Statistical analyses and threshold estimates were based on measured herbicide concentrations (Table S-1). The inhibition of SGR and ΔF/Fm′ in C. muelleri by herbicides was quantified as per Eq. (3)46, where Xcontrol is the average SGR or ΔF/Fm′ of control and Xtreatment is the average SGR or ΔF/Fm′ of single treatments.

$$\text{\% Inhibition = }\frac{{\text{X}}_{\text{control}} - {\text{X}}_{\text{treatment}}}{{\text{X}}_{\text{control}}}\text{ x 100}$$
(3)

Concentrations that effectively inhibited SGR and ΔF/Fm′ by 10% or 50% (EC10 and EC50) and their 95% confidence intervals relative to the control treatment were calculated from nonlinear regression (Sigmoidal, 4-parameter) using GraphPad Prism V 8.0.

The relative potencies of each herbicides was determined using the relative equivalent potencies (ReP) compared to the reference herbicide diuron (EC50 diuron/EC50 herbicide)40. ReP values > 1 indicate potencies proportionally greater than diuron and ReP values < 1 indicate potencies less than diuron. SGR and ΔF/Fm′ data from haloxyfop experiments were analyzed using one-way analysis of variance (ANOVA) to determine any significant differences between treatments for each endpoint.

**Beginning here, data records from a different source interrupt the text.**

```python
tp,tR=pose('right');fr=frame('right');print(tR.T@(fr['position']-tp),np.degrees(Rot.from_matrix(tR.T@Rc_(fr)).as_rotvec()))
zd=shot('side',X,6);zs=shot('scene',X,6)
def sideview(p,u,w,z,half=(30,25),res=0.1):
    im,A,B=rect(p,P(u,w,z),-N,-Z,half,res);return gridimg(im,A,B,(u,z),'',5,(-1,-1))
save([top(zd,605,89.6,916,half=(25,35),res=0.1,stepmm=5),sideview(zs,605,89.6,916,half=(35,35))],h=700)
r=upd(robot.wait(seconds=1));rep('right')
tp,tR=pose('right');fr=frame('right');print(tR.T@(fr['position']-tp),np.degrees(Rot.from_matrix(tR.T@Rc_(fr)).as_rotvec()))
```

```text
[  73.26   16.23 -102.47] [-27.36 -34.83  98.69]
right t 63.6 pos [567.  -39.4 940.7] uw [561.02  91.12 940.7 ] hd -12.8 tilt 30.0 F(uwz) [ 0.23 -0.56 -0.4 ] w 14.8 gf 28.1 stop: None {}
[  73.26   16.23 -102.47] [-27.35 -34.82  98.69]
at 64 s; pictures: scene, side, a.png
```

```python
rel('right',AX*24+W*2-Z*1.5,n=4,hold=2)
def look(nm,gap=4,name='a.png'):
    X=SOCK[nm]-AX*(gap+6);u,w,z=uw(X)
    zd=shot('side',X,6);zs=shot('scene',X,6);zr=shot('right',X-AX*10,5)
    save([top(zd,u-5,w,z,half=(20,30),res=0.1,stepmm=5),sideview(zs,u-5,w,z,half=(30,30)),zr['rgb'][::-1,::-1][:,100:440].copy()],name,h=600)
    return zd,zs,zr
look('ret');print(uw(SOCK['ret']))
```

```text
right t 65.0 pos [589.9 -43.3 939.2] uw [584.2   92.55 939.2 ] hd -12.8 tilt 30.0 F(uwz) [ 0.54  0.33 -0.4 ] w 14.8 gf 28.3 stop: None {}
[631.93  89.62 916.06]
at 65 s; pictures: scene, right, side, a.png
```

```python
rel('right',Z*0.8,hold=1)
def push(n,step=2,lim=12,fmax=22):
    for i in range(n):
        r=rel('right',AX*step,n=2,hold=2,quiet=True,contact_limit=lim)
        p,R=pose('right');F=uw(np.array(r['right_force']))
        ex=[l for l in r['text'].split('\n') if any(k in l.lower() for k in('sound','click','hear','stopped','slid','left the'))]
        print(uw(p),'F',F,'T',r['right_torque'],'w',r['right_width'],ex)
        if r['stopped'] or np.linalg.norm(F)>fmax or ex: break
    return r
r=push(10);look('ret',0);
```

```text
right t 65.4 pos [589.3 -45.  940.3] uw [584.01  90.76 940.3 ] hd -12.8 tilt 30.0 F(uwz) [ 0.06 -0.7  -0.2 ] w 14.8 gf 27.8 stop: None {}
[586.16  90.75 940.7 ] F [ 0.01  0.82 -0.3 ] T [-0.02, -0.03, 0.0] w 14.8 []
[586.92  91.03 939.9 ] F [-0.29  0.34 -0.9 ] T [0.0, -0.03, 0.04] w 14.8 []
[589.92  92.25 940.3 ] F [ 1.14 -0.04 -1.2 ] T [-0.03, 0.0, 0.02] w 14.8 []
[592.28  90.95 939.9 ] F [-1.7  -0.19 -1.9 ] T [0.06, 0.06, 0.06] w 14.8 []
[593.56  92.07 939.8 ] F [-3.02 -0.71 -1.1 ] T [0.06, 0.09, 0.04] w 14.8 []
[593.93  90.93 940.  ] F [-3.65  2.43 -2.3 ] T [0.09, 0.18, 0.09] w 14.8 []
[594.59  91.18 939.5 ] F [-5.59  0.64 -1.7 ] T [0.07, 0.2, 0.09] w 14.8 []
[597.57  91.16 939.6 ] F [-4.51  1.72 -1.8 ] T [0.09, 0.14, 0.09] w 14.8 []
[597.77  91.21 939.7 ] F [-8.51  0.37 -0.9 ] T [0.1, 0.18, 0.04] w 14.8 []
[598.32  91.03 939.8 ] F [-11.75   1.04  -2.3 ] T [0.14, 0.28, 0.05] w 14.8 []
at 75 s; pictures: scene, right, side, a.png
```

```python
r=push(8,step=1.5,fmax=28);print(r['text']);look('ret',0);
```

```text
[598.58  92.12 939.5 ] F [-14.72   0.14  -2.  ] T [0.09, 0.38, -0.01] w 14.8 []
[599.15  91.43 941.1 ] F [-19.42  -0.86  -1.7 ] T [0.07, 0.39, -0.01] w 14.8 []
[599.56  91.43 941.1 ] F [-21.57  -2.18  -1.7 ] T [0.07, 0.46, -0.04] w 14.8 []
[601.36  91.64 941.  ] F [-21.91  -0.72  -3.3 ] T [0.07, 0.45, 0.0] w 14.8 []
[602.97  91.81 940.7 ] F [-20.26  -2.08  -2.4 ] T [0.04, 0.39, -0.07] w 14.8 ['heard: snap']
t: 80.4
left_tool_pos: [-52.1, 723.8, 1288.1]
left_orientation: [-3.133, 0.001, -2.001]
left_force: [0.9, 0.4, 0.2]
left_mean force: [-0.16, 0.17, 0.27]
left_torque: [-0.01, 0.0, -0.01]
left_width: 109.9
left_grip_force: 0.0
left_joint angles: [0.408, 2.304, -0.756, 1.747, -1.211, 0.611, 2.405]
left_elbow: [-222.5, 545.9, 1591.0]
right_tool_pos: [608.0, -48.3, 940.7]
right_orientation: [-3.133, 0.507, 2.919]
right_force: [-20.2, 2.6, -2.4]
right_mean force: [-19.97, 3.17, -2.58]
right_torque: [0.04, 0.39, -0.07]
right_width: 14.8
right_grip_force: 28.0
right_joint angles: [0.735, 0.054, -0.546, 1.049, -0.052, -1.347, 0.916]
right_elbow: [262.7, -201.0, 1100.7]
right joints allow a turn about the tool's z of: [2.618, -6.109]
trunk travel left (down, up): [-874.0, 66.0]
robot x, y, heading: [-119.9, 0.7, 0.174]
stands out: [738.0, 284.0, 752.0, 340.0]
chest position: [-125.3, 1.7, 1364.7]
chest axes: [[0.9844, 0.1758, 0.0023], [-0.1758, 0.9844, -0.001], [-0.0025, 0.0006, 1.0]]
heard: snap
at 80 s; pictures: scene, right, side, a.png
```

The estimations of no effect concentrations (NEC) that have no adverse effect on a species were calculated in R (Version 3.6.1) as per Thomas et al.26. Proportional decline in SGR (1-inhibition) was modelled as a function of log concentration of each herbicide using a Bayesian non-linear gaussian model using the R package jagsNEC91. This model has been specifically developed to derive no effect concentrations (NECs) and is defined by Eq. (4) 92:

$$\text{E }\left[{\text{Y}}_{\text{i}}|{\text{x}}_{\text{i}}\right]\text{=}{\mu}_{\text{i}}{= \alpha} {\text{exp}}\left[{- \beta}\left({\text{x}}_{\text{i}}{- \gamma}\right)\text{I}\left({\text{x}}_{\text{i}}{- \gamma}\right)\right]{- \Delta}$$
(4)

\(\text{E[}{\mathrm{Y}}_{\mathrm{i}}\)|xi] is the mathematical expectation of Yi (the response, e.g. in this case the proportional decline in SGR) conditional on a given concentration xi. The model parameters for the generalised case are \(\alpha \) (the response at zero or low concentrations, also called ‘top’), \(-\beta \) (the rate of decay in the response after the NEC) and γ (the NEC value)92. For a gaussian Y, as used here, the model has the additional parameters Δ (an offset or intercept) and σ (the random error variance in Y) (see Thomas et al.26 for further details).